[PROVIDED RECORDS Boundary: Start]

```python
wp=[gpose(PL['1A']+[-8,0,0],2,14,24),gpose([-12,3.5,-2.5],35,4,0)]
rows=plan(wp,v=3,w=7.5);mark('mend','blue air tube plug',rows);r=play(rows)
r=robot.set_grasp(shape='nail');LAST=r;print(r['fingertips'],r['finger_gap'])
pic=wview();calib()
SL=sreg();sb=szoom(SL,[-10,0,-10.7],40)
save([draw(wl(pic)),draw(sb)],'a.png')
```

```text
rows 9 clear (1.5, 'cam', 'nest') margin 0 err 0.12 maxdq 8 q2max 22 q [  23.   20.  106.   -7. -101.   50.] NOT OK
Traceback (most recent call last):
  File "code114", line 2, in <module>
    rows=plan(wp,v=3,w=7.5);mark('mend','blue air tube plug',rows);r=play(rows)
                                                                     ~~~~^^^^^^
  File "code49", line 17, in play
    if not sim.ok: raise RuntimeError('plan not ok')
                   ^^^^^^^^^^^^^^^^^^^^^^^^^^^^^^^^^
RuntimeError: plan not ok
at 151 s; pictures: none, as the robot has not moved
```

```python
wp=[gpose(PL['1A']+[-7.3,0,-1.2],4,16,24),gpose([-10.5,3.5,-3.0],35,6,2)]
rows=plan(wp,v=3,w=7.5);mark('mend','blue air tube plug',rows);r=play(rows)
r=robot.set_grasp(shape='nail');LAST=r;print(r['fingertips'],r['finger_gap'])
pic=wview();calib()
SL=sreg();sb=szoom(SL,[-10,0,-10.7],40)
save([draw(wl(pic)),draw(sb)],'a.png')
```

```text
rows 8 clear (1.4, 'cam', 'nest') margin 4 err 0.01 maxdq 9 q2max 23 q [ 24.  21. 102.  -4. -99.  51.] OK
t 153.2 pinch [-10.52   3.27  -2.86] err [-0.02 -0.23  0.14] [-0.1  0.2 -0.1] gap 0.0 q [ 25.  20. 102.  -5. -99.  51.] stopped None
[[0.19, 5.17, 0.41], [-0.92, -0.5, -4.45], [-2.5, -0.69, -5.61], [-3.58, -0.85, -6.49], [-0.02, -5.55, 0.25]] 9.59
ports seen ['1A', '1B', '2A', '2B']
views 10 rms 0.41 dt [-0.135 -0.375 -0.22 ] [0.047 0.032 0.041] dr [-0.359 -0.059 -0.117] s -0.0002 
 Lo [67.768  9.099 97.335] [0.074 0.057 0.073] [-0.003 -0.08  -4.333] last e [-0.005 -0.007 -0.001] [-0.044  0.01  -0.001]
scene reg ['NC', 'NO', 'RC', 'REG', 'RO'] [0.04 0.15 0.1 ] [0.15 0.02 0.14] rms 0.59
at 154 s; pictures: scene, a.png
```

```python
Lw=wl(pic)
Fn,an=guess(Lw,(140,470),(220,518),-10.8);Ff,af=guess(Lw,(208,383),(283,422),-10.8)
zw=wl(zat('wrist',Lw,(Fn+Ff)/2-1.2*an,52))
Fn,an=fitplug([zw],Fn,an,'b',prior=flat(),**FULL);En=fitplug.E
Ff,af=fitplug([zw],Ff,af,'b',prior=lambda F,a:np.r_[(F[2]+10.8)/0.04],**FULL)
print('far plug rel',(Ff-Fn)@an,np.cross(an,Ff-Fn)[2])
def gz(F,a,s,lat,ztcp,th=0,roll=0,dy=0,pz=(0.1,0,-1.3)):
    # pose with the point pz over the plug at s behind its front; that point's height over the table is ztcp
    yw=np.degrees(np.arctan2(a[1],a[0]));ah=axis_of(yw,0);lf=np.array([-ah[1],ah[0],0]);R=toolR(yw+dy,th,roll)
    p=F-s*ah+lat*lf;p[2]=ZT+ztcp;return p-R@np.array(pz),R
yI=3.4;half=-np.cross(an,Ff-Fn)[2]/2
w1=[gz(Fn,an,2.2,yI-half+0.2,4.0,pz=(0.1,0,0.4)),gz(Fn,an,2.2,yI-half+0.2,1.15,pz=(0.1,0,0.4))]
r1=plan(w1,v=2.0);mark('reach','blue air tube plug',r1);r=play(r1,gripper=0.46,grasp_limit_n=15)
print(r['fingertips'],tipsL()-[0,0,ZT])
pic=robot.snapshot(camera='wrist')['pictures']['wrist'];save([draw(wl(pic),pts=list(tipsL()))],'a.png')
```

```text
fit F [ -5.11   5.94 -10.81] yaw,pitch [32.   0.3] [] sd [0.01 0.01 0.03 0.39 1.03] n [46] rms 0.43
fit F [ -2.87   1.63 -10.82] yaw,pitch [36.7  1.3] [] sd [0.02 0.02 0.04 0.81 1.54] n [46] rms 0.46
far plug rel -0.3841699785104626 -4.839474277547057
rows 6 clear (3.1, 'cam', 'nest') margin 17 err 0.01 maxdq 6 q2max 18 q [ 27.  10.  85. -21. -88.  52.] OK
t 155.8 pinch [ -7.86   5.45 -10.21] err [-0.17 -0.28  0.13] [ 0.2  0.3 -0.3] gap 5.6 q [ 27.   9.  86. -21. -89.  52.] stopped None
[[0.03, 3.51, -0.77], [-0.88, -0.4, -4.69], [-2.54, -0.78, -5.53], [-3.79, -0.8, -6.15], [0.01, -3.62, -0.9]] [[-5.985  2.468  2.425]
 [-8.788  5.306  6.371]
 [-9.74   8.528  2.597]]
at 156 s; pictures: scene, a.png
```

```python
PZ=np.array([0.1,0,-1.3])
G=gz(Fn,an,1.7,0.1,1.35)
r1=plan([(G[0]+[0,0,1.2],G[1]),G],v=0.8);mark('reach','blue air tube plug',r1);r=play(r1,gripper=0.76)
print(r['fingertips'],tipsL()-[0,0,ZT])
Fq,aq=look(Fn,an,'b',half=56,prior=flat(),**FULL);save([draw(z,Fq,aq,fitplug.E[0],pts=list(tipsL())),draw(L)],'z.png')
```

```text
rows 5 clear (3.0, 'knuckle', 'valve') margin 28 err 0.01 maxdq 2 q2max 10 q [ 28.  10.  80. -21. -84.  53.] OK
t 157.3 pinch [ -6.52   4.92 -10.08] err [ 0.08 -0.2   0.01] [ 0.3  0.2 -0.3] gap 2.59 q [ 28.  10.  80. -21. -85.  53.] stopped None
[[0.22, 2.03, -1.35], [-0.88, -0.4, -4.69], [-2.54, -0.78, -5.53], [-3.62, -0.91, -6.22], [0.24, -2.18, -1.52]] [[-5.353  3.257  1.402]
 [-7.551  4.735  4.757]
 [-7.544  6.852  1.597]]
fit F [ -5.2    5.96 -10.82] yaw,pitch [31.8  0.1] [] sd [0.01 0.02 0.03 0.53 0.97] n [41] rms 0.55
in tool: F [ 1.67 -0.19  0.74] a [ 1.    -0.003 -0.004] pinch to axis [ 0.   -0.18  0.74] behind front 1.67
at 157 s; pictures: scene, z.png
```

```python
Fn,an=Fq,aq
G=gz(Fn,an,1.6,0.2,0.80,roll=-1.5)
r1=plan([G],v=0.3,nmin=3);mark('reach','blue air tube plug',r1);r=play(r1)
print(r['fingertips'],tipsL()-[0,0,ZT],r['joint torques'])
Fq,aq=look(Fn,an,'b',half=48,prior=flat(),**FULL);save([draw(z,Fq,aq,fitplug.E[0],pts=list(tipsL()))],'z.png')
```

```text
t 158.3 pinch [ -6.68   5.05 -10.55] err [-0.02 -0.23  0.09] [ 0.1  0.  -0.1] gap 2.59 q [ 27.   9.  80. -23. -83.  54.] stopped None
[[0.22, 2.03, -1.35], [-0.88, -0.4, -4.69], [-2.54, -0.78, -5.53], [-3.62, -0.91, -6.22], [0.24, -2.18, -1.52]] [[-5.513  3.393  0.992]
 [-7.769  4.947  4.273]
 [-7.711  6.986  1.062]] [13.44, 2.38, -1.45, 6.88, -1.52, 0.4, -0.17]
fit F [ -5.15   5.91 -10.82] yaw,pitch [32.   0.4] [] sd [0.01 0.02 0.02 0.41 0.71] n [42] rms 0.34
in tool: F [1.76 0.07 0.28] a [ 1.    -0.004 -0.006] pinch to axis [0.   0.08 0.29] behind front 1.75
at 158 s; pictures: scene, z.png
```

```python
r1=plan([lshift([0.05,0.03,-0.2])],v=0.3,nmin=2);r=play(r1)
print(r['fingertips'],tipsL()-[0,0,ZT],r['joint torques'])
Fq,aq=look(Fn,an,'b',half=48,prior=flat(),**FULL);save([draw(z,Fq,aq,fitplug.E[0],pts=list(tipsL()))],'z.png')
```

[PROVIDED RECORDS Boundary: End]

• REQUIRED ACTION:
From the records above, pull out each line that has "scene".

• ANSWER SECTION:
scene reg ['NC', 'NO', 'RC', 'REG', 'RO'] [0.04 0.15 0.1 ] [0.15 0.02 0.14] rms 0.59
at 154 s; pictures: scene, a.png
at 156 s; pictures: scene, a.png
at 157 s; pictures: scene, z.png
at 158 s; pictures: scene, z.png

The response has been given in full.